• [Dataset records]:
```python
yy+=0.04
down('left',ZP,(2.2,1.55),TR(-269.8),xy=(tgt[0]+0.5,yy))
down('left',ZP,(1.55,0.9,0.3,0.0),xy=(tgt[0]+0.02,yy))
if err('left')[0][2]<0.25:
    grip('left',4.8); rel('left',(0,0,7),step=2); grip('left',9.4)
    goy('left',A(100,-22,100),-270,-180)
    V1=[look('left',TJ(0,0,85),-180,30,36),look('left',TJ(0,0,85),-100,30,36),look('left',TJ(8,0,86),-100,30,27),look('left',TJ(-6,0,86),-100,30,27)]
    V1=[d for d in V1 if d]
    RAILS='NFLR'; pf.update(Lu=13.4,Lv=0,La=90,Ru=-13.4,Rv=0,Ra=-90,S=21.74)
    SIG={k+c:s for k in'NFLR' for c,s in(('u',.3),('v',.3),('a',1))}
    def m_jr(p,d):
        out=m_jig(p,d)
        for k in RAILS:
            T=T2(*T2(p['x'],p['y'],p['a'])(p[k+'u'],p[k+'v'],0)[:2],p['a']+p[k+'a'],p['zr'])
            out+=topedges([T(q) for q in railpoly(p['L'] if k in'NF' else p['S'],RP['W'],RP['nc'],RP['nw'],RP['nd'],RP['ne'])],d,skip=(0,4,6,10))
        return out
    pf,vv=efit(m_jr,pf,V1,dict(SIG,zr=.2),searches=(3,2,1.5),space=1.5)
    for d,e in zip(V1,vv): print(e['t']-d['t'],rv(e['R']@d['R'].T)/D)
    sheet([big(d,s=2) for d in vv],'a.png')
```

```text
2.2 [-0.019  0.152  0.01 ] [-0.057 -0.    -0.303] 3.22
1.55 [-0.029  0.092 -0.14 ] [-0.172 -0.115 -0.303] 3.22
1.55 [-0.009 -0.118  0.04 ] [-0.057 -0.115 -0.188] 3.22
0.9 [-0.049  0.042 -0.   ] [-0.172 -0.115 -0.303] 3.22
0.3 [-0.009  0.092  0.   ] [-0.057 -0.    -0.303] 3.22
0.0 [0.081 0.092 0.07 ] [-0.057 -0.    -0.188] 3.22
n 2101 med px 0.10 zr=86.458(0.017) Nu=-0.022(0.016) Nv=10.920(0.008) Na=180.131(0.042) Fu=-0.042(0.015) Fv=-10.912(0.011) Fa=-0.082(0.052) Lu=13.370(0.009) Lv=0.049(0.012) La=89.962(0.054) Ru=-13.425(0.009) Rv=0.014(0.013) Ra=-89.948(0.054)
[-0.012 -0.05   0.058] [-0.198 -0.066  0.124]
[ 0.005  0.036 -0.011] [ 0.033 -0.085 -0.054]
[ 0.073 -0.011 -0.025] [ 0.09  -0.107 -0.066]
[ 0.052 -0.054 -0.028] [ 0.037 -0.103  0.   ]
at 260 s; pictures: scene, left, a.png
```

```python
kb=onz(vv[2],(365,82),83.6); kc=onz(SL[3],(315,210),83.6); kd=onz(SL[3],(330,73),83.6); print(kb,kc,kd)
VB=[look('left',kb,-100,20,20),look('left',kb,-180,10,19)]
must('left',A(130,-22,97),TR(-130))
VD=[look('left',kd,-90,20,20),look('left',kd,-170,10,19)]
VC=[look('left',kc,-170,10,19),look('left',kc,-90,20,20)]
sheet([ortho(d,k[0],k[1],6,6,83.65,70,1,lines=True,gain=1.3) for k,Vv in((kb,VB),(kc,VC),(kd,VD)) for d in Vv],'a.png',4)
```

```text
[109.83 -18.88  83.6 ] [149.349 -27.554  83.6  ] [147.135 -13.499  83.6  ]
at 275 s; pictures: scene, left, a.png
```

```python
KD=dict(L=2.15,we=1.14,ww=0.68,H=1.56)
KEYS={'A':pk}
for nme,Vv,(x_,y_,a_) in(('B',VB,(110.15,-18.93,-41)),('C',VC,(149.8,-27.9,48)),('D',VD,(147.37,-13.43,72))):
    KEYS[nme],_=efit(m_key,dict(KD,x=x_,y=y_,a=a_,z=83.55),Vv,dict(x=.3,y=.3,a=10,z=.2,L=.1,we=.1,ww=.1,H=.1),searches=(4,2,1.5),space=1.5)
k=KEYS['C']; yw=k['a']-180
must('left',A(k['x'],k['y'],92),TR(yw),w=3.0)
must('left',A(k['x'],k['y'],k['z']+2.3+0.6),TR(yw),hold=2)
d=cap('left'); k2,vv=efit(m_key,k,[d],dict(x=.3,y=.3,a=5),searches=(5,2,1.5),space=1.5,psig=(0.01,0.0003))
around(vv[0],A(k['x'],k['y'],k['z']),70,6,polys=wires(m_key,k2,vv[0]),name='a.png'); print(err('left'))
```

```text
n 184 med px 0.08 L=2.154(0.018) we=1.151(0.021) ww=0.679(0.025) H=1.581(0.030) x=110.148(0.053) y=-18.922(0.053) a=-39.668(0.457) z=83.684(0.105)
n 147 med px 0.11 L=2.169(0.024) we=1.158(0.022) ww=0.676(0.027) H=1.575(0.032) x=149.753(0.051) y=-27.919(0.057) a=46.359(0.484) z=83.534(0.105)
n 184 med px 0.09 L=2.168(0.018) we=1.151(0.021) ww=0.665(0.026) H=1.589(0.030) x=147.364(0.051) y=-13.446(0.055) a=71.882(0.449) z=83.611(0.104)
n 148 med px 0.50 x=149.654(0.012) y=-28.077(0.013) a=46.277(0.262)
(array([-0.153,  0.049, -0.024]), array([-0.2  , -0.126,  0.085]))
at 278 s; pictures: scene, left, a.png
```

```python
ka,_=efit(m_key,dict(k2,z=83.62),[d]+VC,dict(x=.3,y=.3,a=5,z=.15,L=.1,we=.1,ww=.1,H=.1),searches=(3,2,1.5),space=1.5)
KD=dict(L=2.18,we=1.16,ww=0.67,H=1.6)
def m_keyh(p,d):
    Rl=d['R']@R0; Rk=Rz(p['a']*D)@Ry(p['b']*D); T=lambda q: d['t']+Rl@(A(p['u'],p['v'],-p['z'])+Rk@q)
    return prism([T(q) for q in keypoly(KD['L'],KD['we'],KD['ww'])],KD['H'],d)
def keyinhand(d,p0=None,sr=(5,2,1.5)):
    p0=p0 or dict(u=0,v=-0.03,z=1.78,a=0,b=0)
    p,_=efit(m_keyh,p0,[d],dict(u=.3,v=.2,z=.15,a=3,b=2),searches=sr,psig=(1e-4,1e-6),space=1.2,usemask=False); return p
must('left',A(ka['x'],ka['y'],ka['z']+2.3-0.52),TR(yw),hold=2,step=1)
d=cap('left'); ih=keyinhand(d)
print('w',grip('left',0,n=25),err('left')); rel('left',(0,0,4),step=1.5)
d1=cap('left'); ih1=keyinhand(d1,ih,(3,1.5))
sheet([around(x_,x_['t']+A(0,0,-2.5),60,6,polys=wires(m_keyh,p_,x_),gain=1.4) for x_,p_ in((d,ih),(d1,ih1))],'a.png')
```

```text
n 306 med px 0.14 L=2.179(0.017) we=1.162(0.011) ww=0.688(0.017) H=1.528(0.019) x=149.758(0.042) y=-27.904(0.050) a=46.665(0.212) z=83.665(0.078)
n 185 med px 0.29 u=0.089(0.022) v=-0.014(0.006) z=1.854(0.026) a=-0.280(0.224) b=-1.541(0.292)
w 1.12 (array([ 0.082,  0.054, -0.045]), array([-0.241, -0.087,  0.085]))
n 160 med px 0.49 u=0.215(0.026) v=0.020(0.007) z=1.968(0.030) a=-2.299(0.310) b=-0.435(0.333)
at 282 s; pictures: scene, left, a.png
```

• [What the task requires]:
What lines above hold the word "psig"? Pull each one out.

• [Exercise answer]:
d=cap('left'); k2,vv=efit(m_key,k,[d],dict(x=.3,y=.3,a=5),searches=(5,2,1.5),space=1.5,psig=(0.01,0.0003))
    p,_=efit(m_keyh,p0,[d],dict(u=.3,v=.2,z=.15,a=3,b=2),searches=sr,psig=(1e-4,1e-6),space=1.2,usemask=False); return p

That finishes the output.